Soutenance de thèse : Théotime GROHENS

Ride the Supercoiling: Evolution of Supercoiling-Mediated Gene Regulatory Networks through Genomic Inversions

Doctorant : Théotime GROHENS

Laboratoire INSA : LIRIS

Ecole doctorale : ED512 InfoMaths

Evolution is often considered an unpredictable process, as genetic mutations happen at random.
But the fixation of mutations is not completely arbitrary, as mutations need to pass the sieve of natural selection to be retained.
In particular, the beneficial or deleterious character of a mutation can depend on the genetic background in which it happens, an effect called epistasis.
In this work, I study a particular kind of epistatic interactions in bacteria: the interplay between mutations in the mechanisms regulating DNA supercoiling -- the level of over- or under- winding of DNA -- and genomic rearrangements.

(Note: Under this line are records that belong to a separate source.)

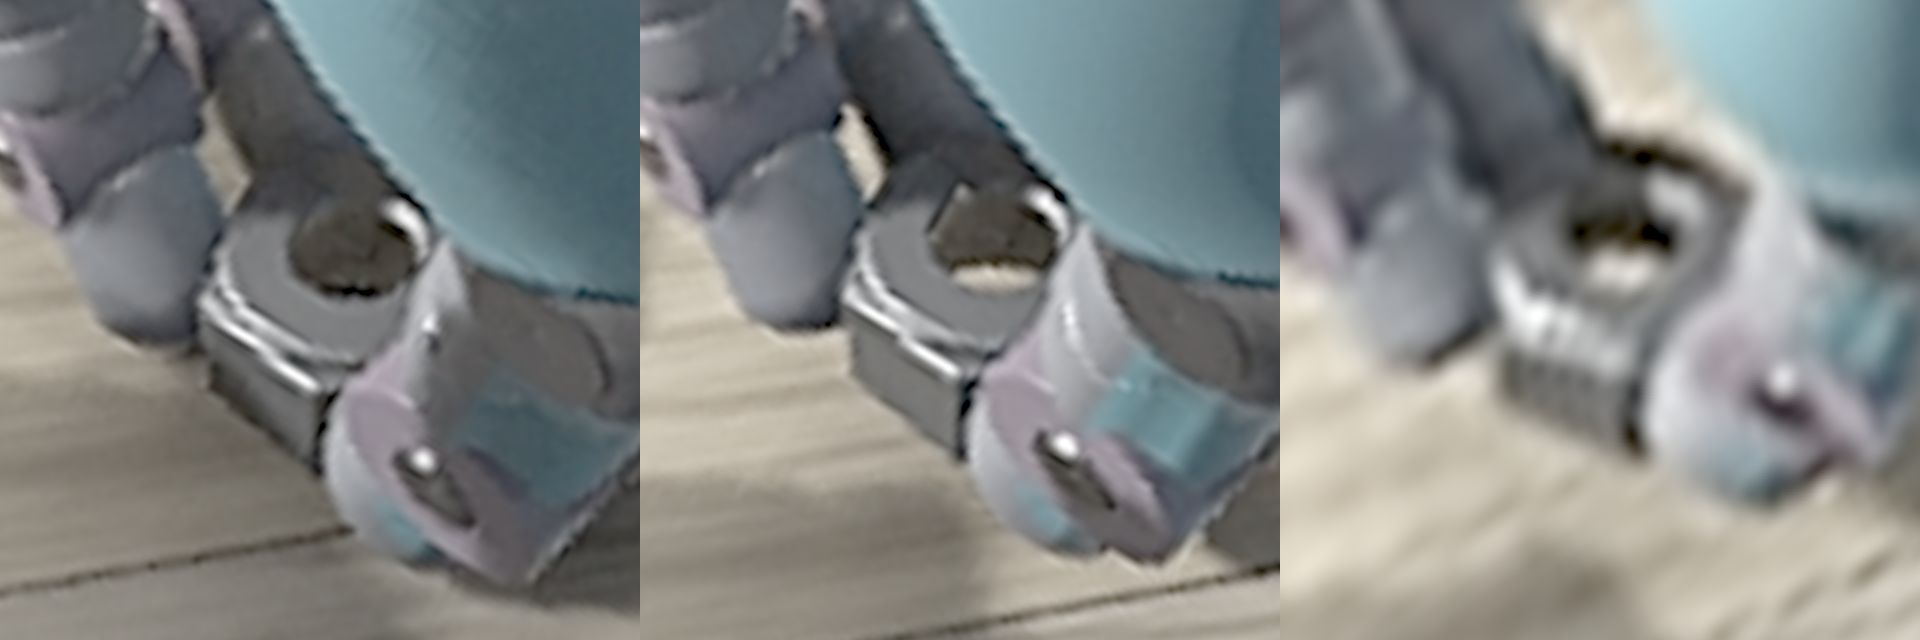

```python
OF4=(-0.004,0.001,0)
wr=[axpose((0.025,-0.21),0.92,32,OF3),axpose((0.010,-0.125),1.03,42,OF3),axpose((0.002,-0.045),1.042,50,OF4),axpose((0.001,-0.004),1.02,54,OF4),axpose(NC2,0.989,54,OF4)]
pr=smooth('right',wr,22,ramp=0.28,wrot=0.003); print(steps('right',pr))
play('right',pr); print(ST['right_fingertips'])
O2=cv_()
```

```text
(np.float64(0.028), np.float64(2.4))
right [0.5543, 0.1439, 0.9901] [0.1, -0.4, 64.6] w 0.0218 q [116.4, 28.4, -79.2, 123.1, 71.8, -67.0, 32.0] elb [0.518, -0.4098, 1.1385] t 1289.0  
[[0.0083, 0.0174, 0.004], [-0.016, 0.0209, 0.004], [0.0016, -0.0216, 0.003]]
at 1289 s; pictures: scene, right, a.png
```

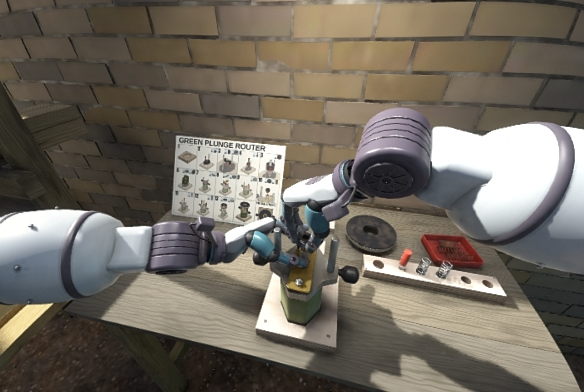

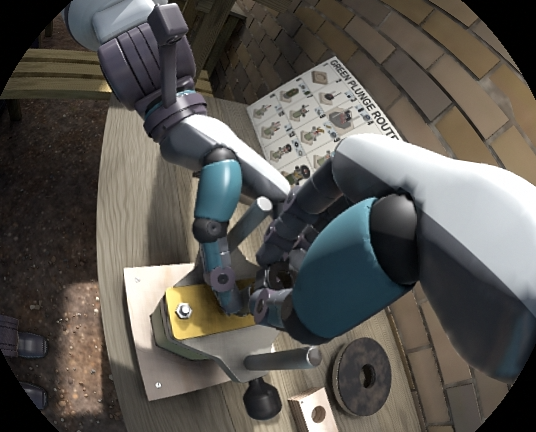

I present _EvoTSC_, a mathematical and computational model of DNA supercoiling tailored to study the mutual interaction between gene transcription and DNA supercoiling (the _transcription-supercoiling coupling_ or TSC), and integrated into a full-fledged evolutionary simulation.
I first validate the model by showing that evolution can leverage this coupling to evolve gene regulatory networks that are able to tune gene expression levels in response to environmental perturbations, by changing only the relative positions of the genes  through genomic inversions.
I then show that, in _EvoTSC_ as well as in the evolutionary simulation platform _Aevol_, introducing supercoiling mutations does not seem to speed up evolution, indicating that the evolutionary relevance of epistatic interactions might be not as important as initially thought.
Using _EvoTSC_, I additionally show that the TSC can lead some genes to be activated by an excess of positive supercoiling, providing a plausible mechanism to explain the similar behavior observed in many bacterial genes. Finally, I characterize the structure of these supercoiling-mediated gene regulatory networks, showing that they cannot be reduced to local pairwise interactions.
Interaction with many neighboring genes can indeed be needed to regulate gene expression through supercoiling, providing a possible explanation to the evolutionary conservation of gene syntenies.